Substantive Blog Post

EmbodyingDeficiency

In this Article “Embodying Deficiency Through ‘Affective Practice’: Shame, Relationality, and the Lived Experience of Social Class and Gender in Higher Education” written in 2016, the author, Vik Loveday, details the feeling of Shame and how it is felt by those who are female and of a different social class than their peers in Higher Education in England. While the male perspective is investigated in the paper when it discusses class, the majority of the participants in the study are female. The Author describes the approach she uses from Bourdieu as ” a dynamic and relational framework for thinking through how multiple forms of advantage are reproduced by some groups at the expense of others, that is, through practices of exclusion.”

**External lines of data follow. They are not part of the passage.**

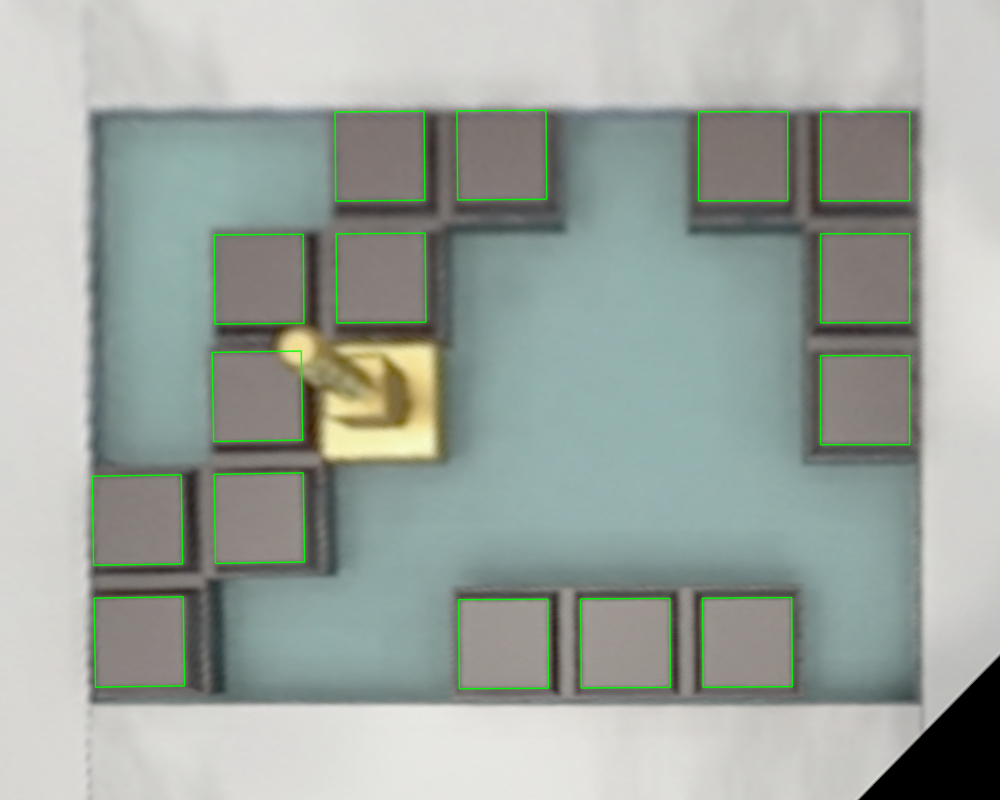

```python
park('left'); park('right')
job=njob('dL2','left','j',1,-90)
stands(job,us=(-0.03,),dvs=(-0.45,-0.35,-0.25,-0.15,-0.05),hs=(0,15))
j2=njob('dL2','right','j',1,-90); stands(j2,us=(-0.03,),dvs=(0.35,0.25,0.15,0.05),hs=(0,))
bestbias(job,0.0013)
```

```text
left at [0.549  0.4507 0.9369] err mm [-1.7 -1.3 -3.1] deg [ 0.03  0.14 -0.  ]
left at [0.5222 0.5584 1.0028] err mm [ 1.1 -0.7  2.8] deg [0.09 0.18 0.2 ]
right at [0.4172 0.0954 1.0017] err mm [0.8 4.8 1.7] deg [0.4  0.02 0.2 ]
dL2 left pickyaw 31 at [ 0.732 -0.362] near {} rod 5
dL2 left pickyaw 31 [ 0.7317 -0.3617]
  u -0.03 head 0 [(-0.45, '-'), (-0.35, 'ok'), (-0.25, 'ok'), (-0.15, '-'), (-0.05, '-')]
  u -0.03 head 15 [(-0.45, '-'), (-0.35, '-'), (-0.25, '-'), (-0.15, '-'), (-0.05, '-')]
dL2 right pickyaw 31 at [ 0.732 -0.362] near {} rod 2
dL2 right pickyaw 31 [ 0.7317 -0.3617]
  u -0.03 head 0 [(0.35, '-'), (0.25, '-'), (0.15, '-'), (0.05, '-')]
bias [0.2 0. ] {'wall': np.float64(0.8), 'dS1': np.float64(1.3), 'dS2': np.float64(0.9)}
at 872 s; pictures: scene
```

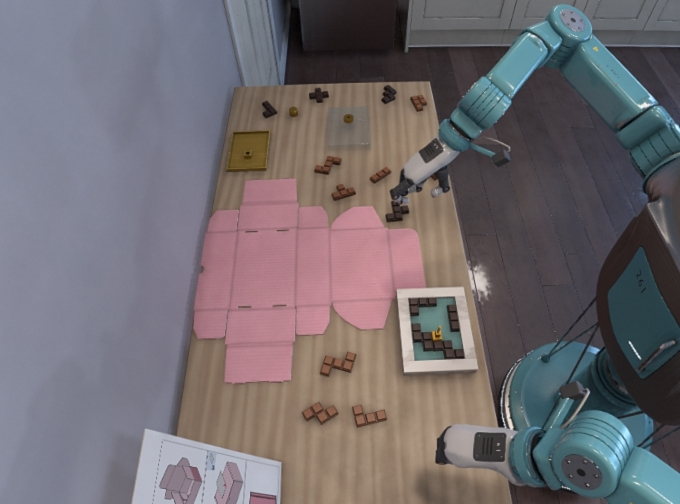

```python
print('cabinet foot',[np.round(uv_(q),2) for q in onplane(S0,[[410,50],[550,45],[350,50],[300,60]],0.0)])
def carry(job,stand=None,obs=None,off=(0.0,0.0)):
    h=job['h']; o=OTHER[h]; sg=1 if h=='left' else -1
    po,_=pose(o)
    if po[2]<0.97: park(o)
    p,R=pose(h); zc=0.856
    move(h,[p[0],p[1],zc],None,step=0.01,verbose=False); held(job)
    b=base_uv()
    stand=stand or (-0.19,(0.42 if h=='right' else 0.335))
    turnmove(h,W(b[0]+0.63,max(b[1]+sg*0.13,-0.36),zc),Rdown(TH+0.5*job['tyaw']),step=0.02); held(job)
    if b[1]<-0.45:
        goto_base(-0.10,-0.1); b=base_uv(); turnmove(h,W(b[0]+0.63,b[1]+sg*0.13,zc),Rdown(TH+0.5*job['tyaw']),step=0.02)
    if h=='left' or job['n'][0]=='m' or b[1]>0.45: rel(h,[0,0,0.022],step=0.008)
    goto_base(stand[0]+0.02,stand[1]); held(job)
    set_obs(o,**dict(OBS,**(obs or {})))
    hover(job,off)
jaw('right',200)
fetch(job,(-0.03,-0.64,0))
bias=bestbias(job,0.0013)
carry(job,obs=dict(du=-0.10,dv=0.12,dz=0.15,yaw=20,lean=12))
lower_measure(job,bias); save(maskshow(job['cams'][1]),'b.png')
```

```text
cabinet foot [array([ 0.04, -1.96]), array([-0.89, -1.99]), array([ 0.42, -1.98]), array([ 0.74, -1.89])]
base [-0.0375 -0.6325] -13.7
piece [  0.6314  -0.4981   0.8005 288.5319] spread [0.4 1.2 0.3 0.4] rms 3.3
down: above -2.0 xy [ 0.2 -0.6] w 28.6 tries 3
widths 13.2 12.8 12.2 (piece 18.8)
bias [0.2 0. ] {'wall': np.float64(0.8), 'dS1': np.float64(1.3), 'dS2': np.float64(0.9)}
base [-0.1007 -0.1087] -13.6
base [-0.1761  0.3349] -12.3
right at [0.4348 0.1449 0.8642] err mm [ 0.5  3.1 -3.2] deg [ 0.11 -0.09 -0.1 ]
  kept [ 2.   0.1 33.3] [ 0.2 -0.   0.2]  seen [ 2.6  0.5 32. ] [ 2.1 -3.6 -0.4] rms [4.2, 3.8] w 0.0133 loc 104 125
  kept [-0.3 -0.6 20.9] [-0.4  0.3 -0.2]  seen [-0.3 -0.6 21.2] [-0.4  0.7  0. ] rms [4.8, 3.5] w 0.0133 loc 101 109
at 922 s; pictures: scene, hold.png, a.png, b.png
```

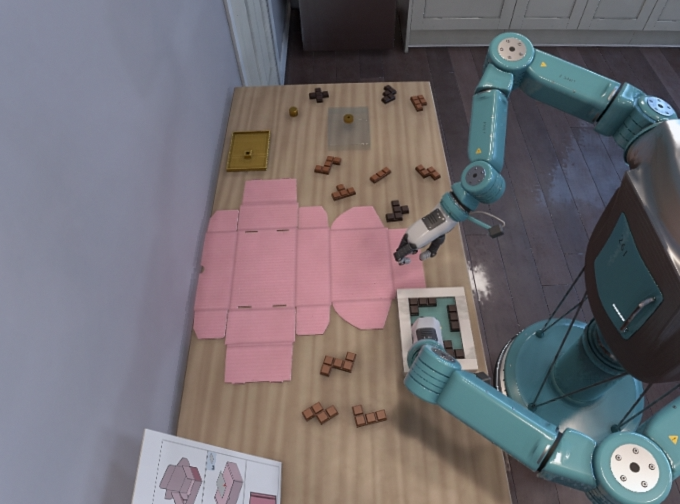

Within the study she examines the stories of women and men in higher education and the situations in which due to their class or their class and gender, they have felt ashamed of themselves within the higher education institutions that they have attended. In several cases people took participants accents and background to signify that they were inferior intellectually leading to the participants feeling ashamed in their experience. The author argues that this Shame that is felt by participants in this study is symptomatic of the unequal relations that they experience due to their social class. The main gendered aspect of this research, and the aspect that gender exasperates, was that women tended to fear being discovered as “lower class” at a much higher rate than male participants in Higher Education.